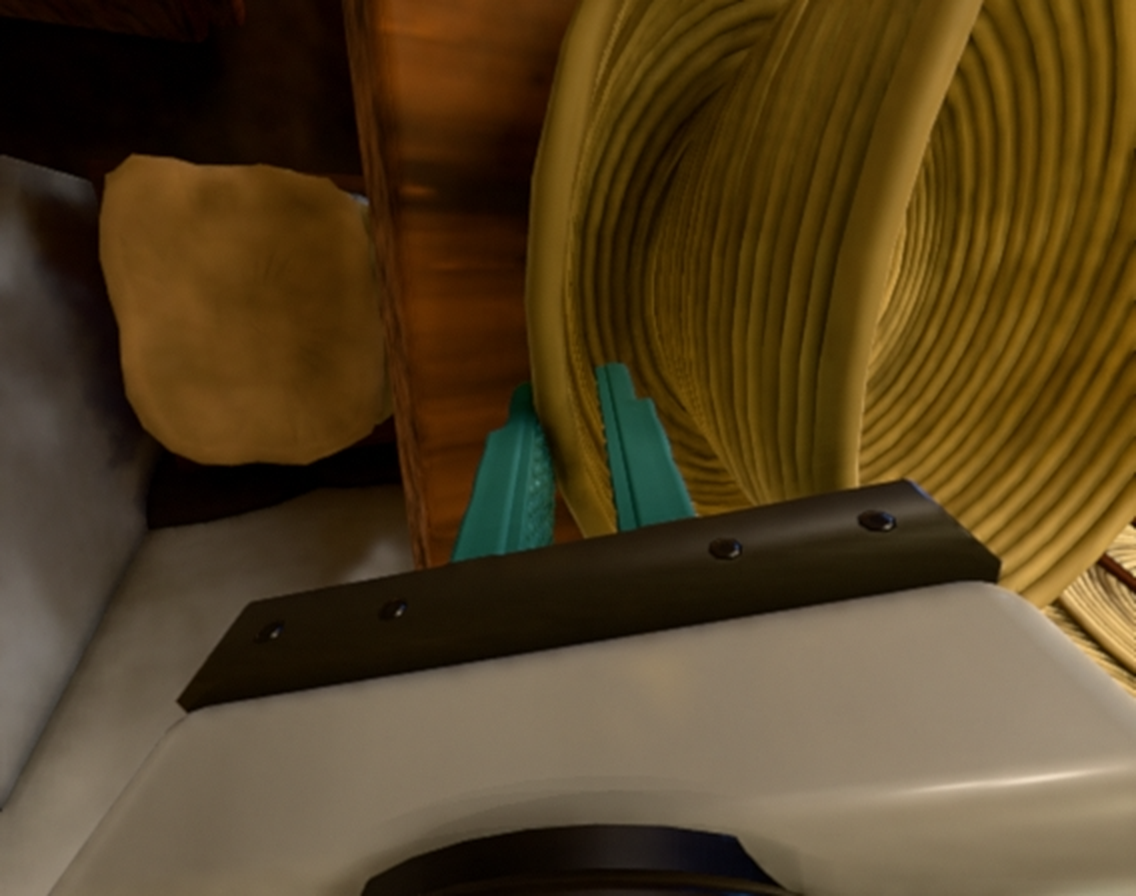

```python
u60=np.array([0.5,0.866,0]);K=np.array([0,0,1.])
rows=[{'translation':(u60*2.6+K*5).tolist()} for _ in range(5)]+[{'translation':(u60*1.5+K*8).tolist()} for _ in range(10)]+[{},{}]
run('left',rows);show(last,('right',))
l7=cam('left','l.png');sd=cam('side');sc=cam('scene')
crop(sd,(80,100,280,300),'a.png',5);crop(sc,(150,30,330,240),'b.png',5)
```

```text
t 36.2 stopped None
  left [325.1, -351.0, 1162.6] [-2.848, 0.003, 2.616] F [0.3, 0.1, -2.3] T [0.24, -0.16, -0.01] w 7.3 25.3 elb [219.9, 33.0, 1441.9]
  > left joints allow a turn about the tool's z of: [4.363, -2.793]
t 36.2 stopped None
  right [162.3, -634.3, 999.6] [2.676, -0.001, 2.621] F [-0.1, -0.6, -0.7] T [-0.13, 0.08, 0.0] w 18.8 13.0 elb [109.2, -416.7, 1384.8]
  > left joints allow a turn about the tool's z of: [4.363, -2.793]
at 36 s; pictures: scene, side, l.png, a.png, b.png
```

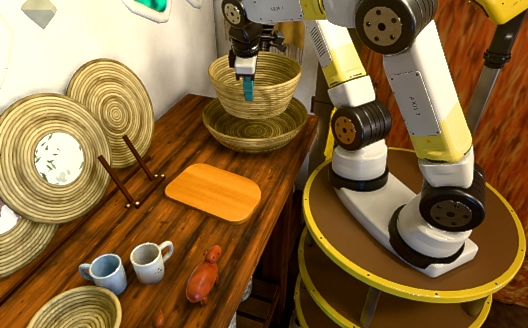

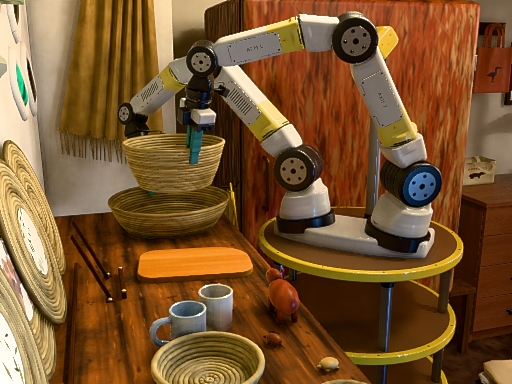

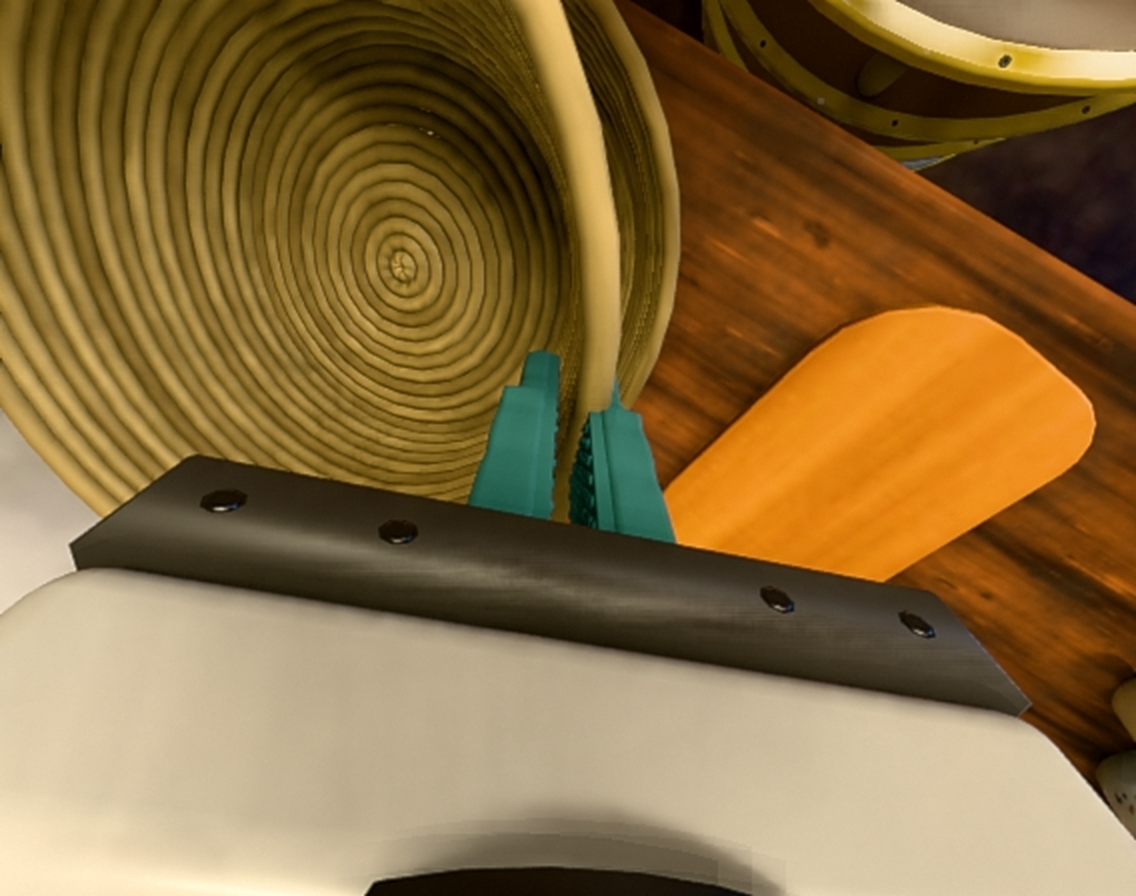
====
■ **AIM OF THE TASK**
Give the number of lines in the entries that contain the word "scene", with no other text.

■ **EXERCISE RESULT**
2